Has Microsoft seen the Silverlight?

Clearly, Microsoft is putting a lot of energy into Silverlight. The product, best described as a cross-browser, cross-platform implementation of the .NET Framework, is growing up. It gives the appearance of having been produced by a more progressive and less process-bound company than Microsoft: The excitement is still there. The scope of the product has increased greatly, and has grown out from its initial remit of providing a platform for rich interactive multi-media web-applications within a browser add-in. It is becoming able to support the entire spectrum of applications from games, through business to the scientific, on a PC or Mac.

The Silverlight 3 features that were announced for the Beta at MIX09 have wide implications. Probably the most significant introduction into Silverlight 3 are the .NET RIA services.
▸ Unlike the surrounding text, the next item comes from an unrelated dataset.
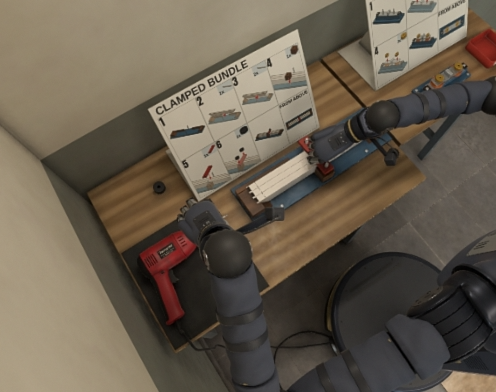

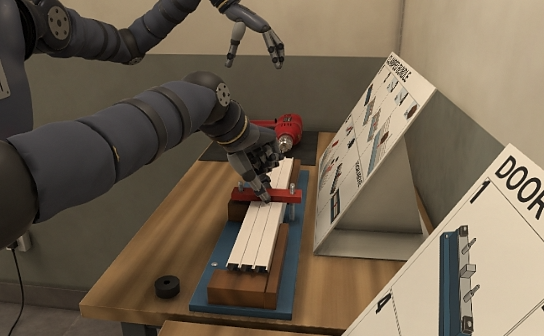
These are designed to bring together the ASP.NET and Silverlight platforms by providing a pattern to write application logic that runs on the mid-tier and controls access to data for queries, changes and custom operations. It also makes the bread-and-butter tasks of data validation, authentication and roles much easier by integrating with Silverlight components on the client and also with ASP.NET on the mid-tier. If you add to this the new Data controls, including a DataPager and a DataForm, and you have a simple, versatile, platform that you can confidently use in client-server applications.
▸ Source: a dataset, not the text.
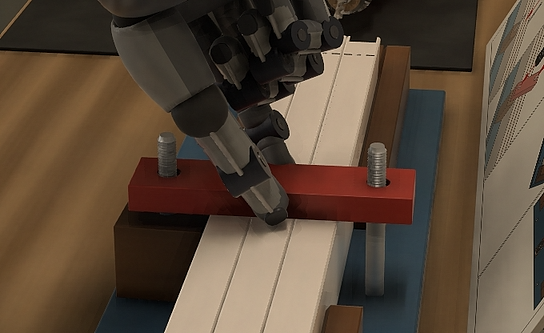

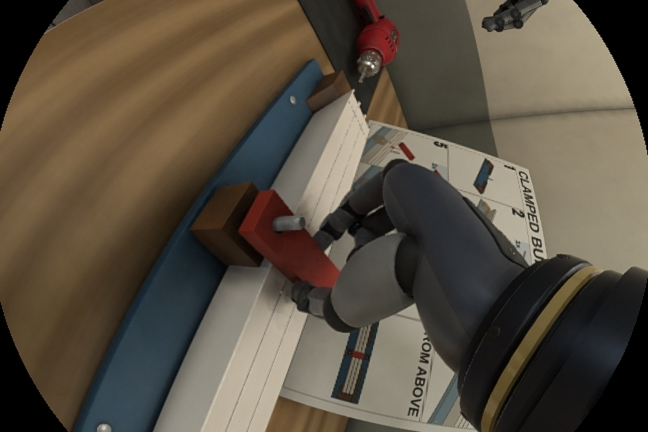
Silverlight applications are likely to look better. Cleartype support will be in, there are a number of new controls, some glorious Pixel shaders, and the perspective 3D support is much better. You’d have thought that we’d be immune to the ‘ponytail’ features offered by animation easing, offering bouncy and wobbly menus and buttons, but somehow, Silverlight encourages experimentation, and it is nice to know that you can use these features when you want.

Clearly, Microsoft have been startled by the popularity of Adobe Air, and so the ‘out of browser’ feature is an important way of outflanking it within the Windows Platform. A Silverlight 3 application can run as a desktop application, even on a Mac if it subscribes to a series of APIs and defines the application in the manifest. If you combine this with the ‘Network Status’ API that tells you when the network isn’t or is available, you have an easy way of creating an ‘occasionally-connected’ application that can adapt to online/offline working.

Although you cannot compare such different technologies as Adobe Air and Silverlight, it will be fascinating to see if developers succeed in using Silverlight to create applications that are as compelling as some of the Adobe Air applications. This will be the acid test. In the meantime, the Silverlight 3 Beta is well worth a look.